Row Your Bike To China

If you’re a fan of endurance racing motor vehicles, there’s one that puts the 24 Hours of Le Mans, the Dakar Rally, and the Baja 1000 to shame, and the race doesn’t even involve cars. Indeed, the vehicles used for this massive trek from France to China are electric bicycles, powered only by solar panels. This is the epic Sun Trip endurance race, and one of its competitors built a unique tandem bike that is powered both by pedaling, rowing, and the solar panels.

The tandem bike is interesting on its own since the atypical design uses a back-to-back layout which means one person is facing backward, but the storage space is dramatically increased over the normal forward-facing layout.
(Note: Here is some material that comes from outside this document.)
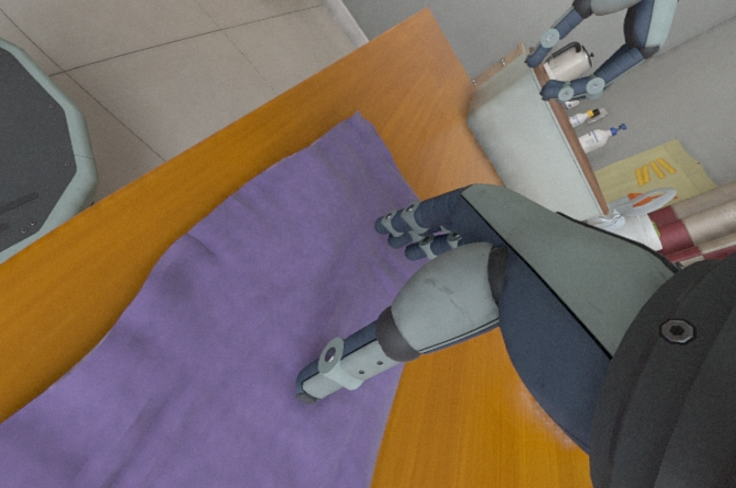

The person in the rear doesn’t pedal, though. [Justin_le] built an upper-body-powered rowing station for that spot so that the person riding back there can rest their legs but still help propel the vehicle. Of course, there’s also a solar panel roof so the two riders can pedal and row in the shade, which includes MPPT and solar tracking which drives a small electric motor on board as well.

This race started in June but is still going on. There’s a live GPS feed so you can keep up with the teams, and if you get really inspired you can go ahead and sign up for the 2019 race as well. This particular bike was also featured on Radio Canada as well if you’d like to learn more about it.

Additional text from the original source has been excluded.